Na Kanale Zero ukazał się materiał, w którym dziennikarz Robert Mazurek rozkłada na czynniki pierwsze aferę z oprogramowaniem Pegasus i porównuje ją do przeszukania domów polityków Suwerennej Polski. Chociaż nagranie powstało w piątek, to w weekend stało się viralem i wywołało awanturę w mediach społecznościowych.
Mazurek o Pegasusie. Jego zdaniem jest większa afera
Robert Mazurek nagrał materiał, w którym przekonuje, że Pegasus to wcale nie taka wielka afera. Jego zdaniem świadczy o tym niewielka skala podsłuchów.

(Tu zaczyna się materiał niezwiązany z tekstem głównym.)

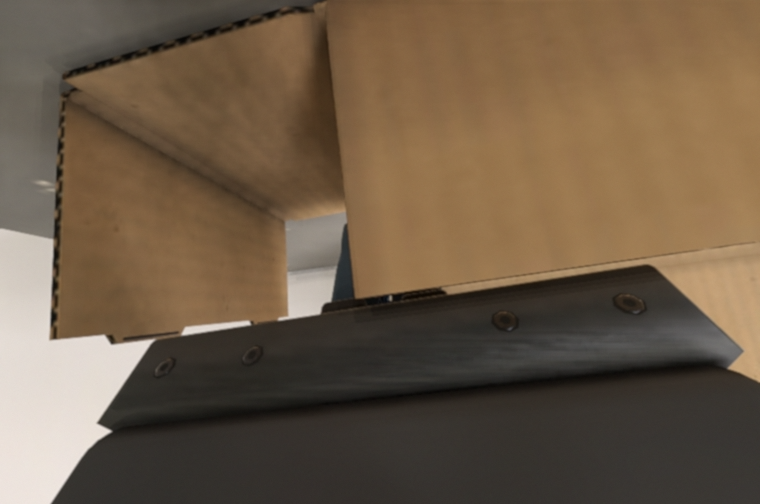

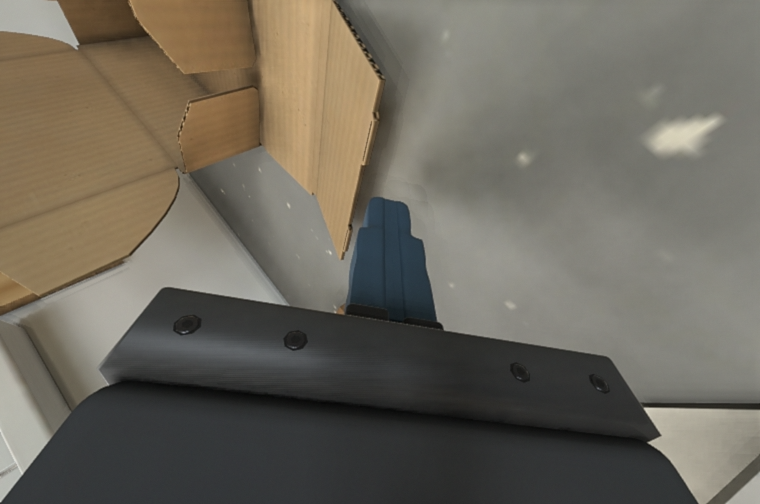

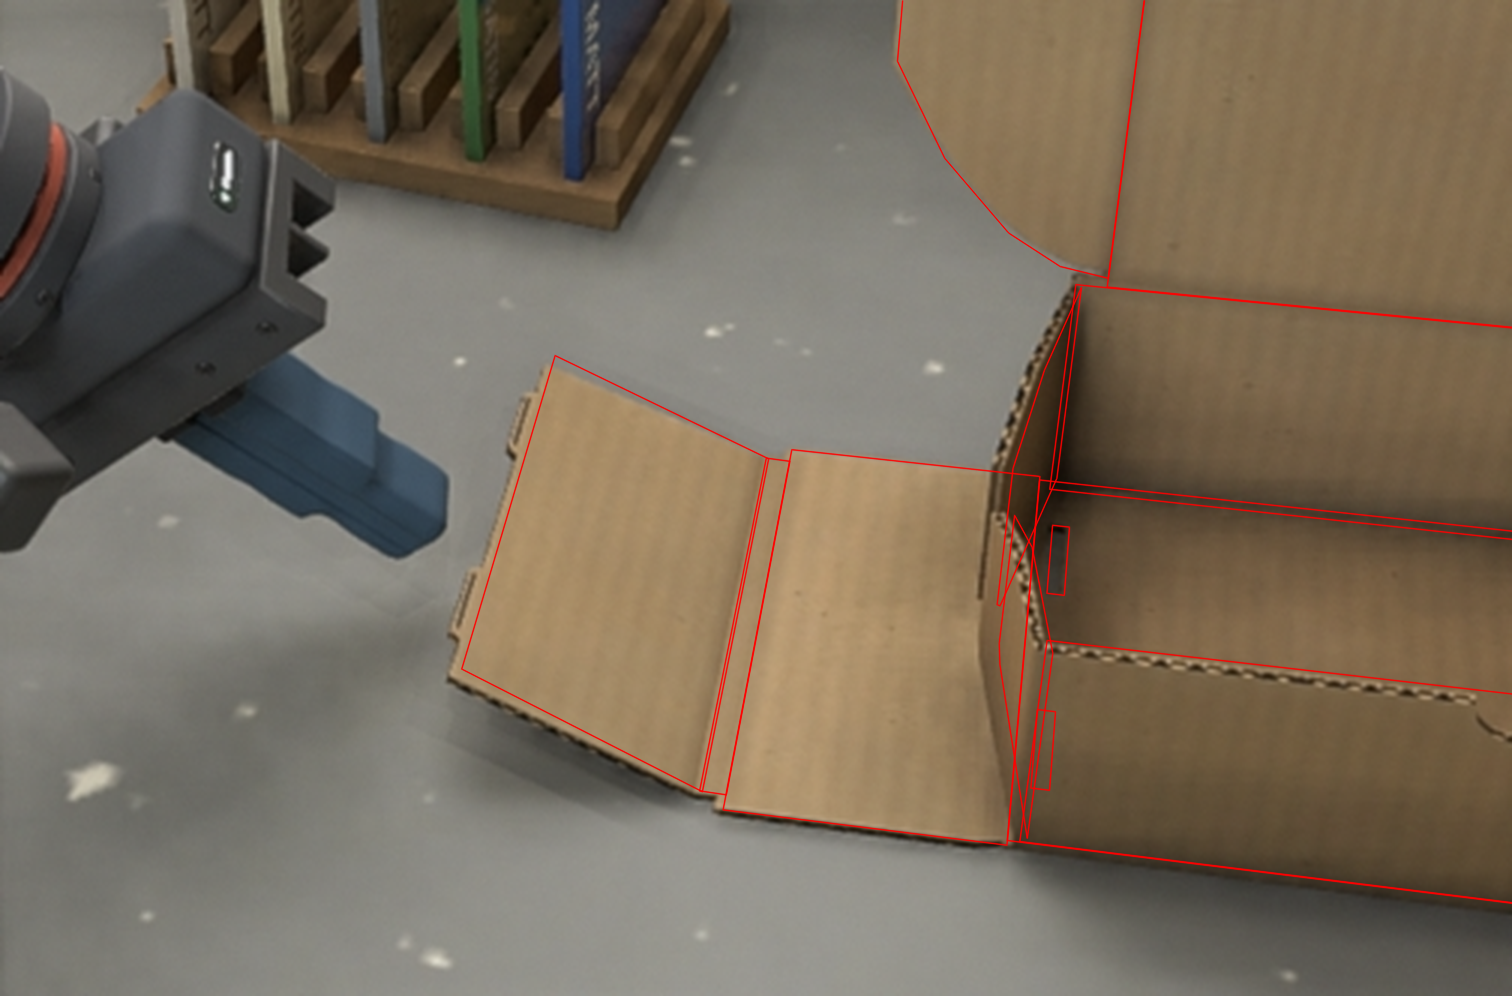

- Dzisiaj słyszymy, że to było raptem 500 osób na 5 lat, wszystko za zgodą sądów, a wnioski podpisywali „nasi sędziowie”, ci „praworządni sędziowie”. To jest skala tej „afery”, chyba że chodzi o coś innego. Chyba, że chodzi o to, że nie można podsłuchiwać polityków, że nie można podsłuchiwać prezydenta Sopotu Jacka Karnowskiego, że nie można podsłuchiwać posła Krzysztofa Brejzę. Nie można i już - powiedział publicysta na nagraniu.

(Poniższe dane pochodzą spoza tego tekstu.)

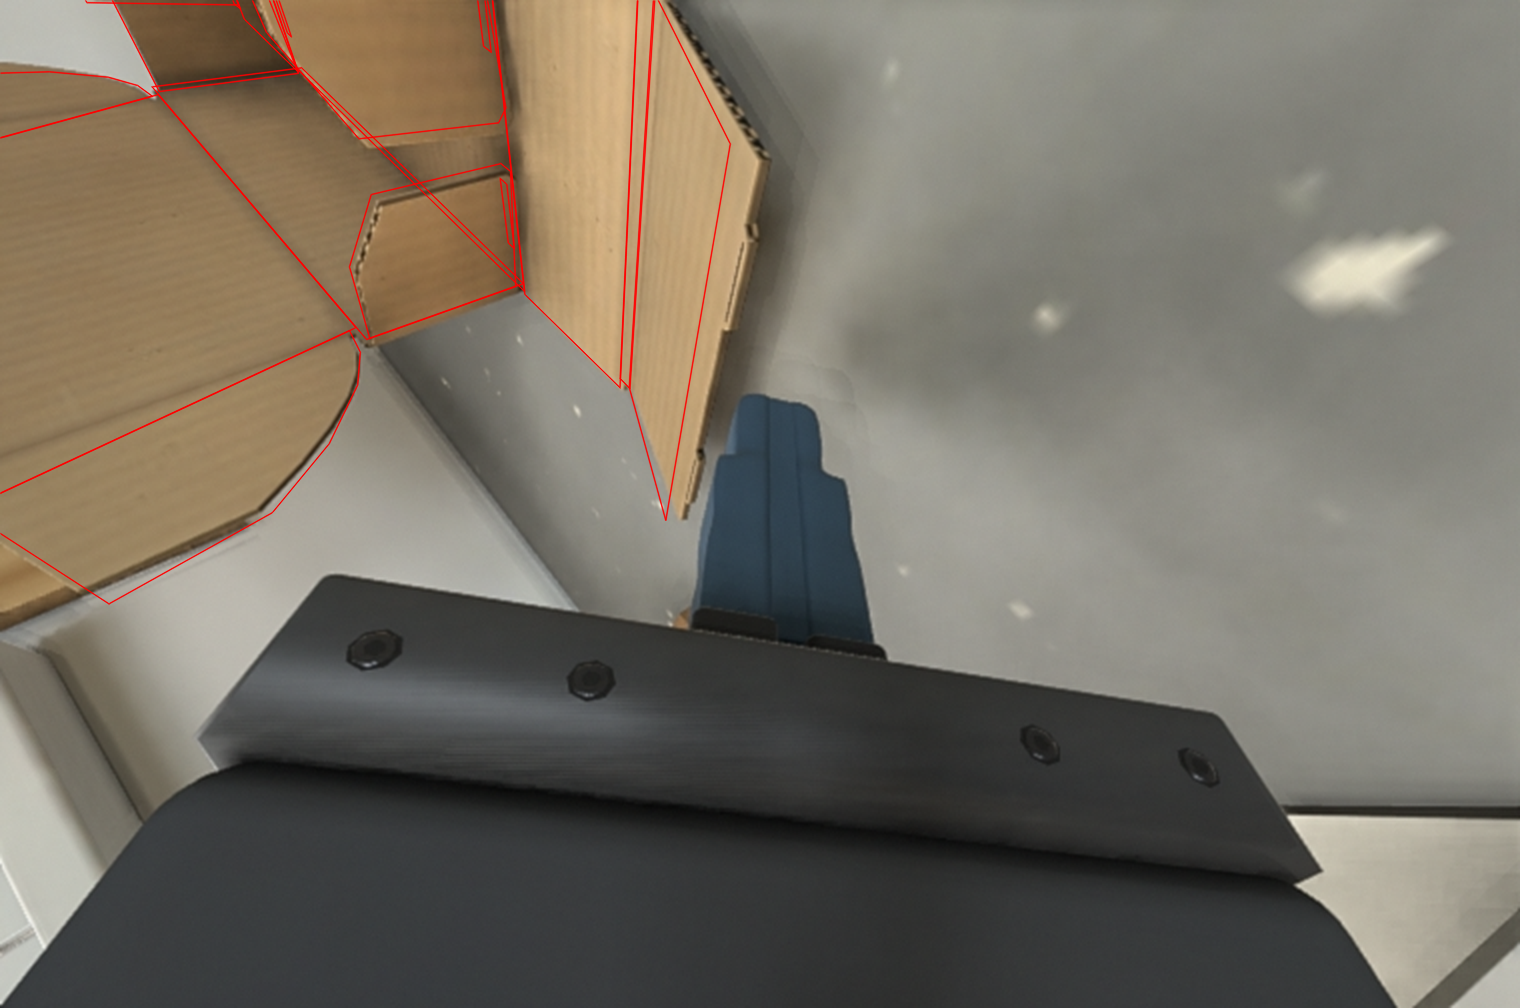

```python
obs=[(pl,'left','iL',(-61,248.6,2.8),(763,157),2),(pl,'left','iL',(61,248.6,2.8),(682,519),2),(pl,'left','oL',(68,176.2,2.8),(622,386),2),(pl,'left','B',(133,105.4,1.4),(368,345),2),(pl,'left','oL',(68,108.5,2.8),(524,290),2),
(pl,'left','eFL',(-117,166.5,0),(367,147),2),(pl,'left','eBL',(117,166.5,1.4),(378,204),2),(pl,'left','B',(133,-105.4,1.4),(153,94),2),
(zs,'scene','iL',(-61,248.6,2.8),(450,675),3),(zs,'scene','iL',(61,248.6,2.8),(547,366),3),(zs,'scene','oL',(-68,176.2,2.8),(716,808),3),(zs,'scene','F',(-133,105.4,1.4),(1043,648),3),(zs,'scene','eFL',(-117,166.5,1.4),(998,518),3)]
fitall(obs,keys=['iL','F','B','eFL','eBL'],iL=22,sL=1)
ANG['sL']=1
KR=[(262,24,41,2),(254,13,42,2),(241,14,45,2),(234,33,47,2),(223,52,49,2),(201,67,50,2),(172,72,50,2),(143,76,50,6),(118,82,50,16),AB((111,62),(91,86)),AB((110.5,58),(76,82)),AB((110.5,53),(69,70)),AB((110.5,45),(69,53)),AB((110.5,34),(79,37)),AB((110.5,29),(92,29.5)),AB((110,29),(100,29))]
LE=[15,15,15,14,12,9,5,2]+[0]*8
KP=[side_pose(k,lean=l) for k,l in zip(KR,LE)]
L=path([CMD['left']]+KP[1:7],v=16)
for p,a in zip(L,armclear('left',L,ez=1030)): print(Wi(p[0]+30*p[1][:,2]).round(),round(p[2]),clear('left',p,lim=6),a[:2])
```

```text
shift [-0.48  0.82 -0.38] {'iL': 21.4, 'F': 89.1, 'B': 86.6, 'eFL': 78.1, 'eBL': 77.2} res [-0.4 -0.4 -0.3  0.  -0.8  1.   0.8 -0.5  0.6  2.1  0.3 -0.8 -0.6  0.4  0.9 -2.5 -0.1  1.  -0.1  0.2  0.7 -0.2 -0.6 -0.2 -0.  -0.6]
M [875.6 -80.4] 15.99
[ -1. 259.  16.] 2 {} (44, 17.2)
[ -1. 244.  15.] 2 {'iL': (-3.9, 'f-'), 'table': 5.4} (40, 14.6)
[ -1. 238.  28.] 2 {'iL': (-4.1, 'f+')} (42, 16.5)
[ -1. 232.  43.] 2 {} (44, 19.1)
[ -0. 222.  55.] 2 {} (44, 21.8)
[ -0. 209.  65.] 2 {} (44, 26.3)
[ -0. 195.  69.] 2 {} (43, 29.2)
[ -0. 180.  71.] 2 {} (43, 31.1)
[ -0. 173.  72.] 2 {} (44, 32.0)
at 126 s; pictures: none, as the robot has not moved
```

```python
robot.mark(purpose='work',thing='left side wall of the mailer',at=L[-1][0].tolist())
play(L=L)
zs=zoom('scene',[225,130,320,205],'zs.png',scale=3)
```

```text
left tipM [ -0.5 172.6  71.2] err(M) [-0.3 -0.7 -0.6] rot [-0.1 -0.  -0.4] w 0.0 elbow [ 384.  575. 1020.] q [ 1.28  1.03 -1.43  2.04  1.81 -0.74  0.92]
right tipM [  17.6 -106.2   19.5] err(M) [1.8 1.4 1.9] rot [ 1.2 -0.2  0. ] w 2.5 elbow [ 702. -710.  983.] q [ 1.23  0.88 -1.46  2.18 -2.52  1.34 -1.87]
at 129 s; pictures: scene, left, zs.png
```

Dziennikarz wspomniał o wejściu służb do domów polityków
Szczególne kontrowersje wzbudziła jednak dalsza część monologu współzałożyciela Kanału Zero. Z jego wypowiedzi można wysnuć wniosek, że większą aferą od użycia Pegasusa było... przeszukanie domów polityków Suwerennej Polski pod ich nieobecność.

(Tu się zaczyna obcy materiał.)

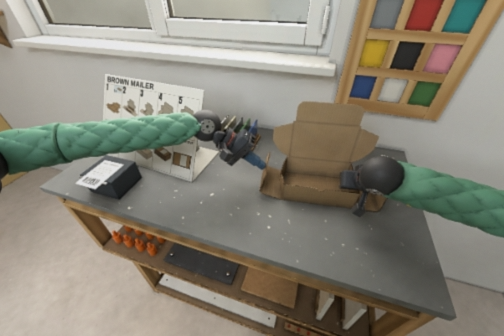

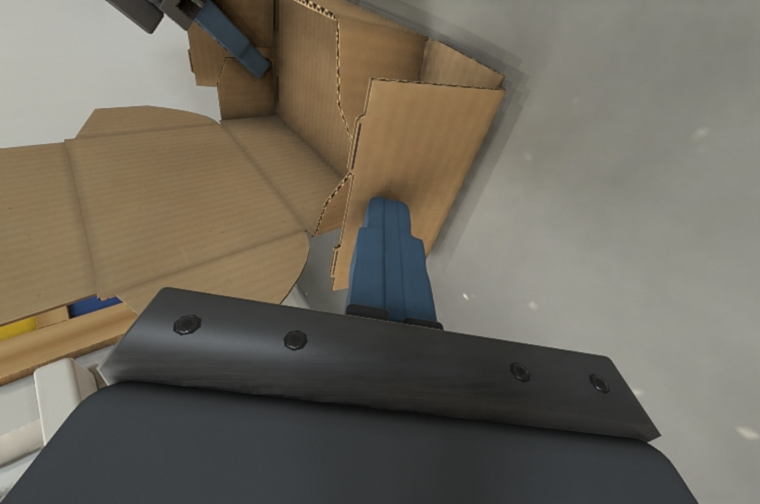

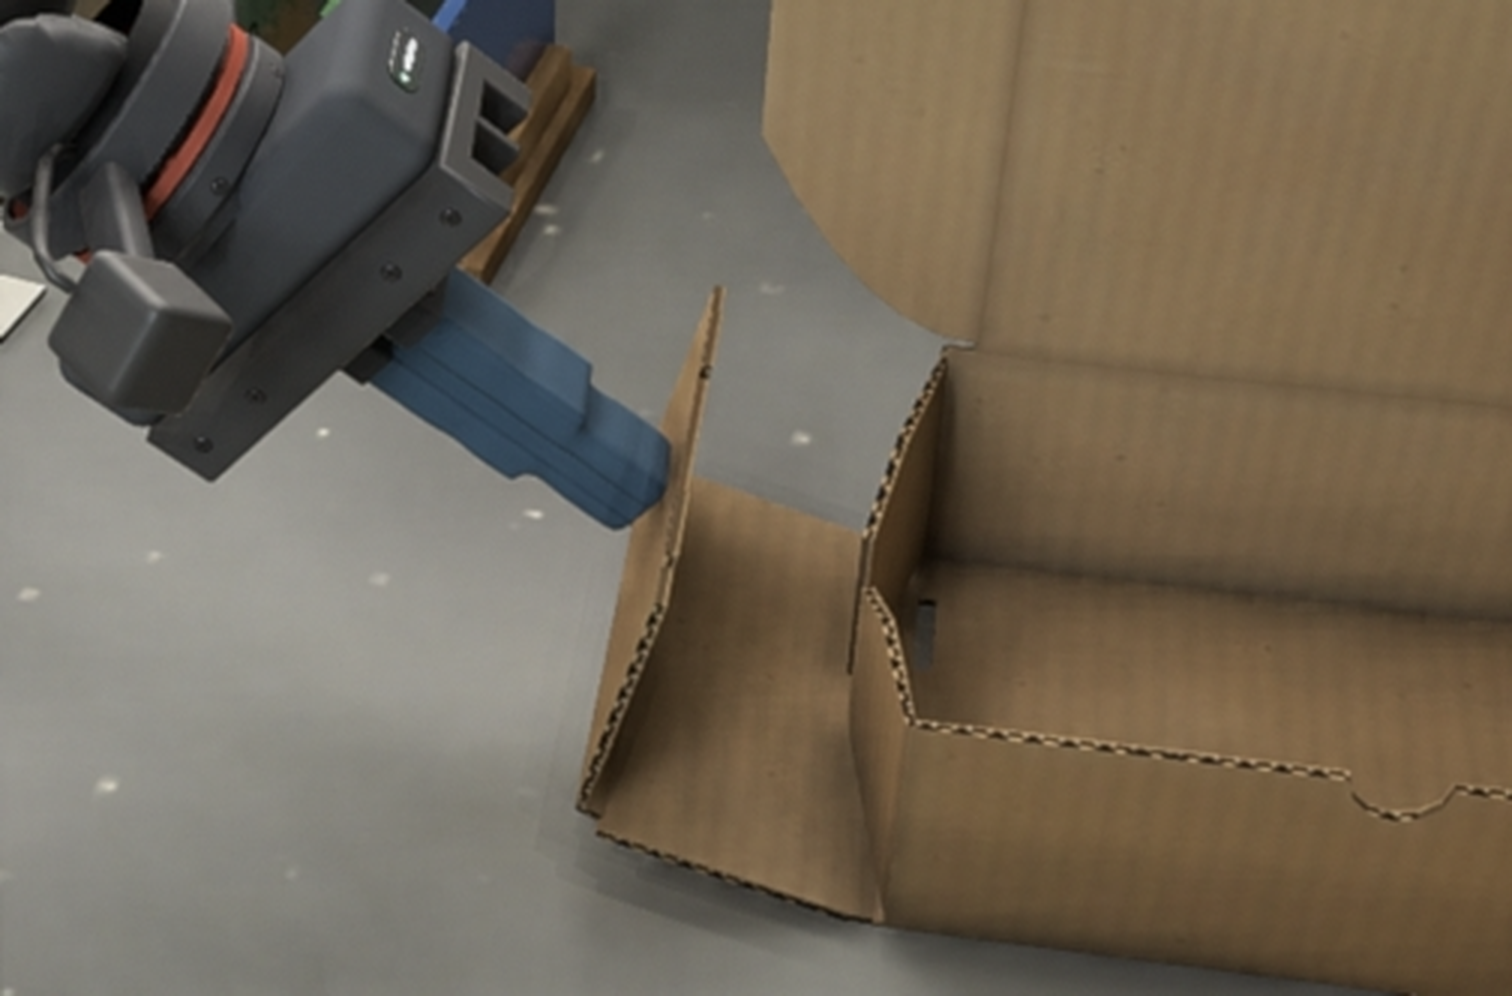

- Nie można podsłuchiwać polityków, podsłuchiwać ich nie można, tak? Ale wbijać im na chatę, robić kipisz bez uchylenia immunitetu, wbijać się na chatę bez udziału żadnych świadków, bez udziału ich samych, to można, tak? Bo ziobrystom to właśnie zrobiono. Wjechano im do domu, zrobiono przeszukania, to jest wszystko lege artis. Ale jeśli sąd, sędzia podpisze dokument, że można podsłuchiwać jakiegoś dżentelmena, to to jest nielegalne, to jest złe tak? Do tego chcecie nas Państwo przekonać? - stwierdził publicysta.
Mazurek wywołał burzę w sieci
Słowa publicysty wywołały w weekend żywą dyskusję w mediach społecznościowych. Politycy PiS i sprzyjający im komentatorzy oraz prawnicy przyklasnęli dziennikarzowi.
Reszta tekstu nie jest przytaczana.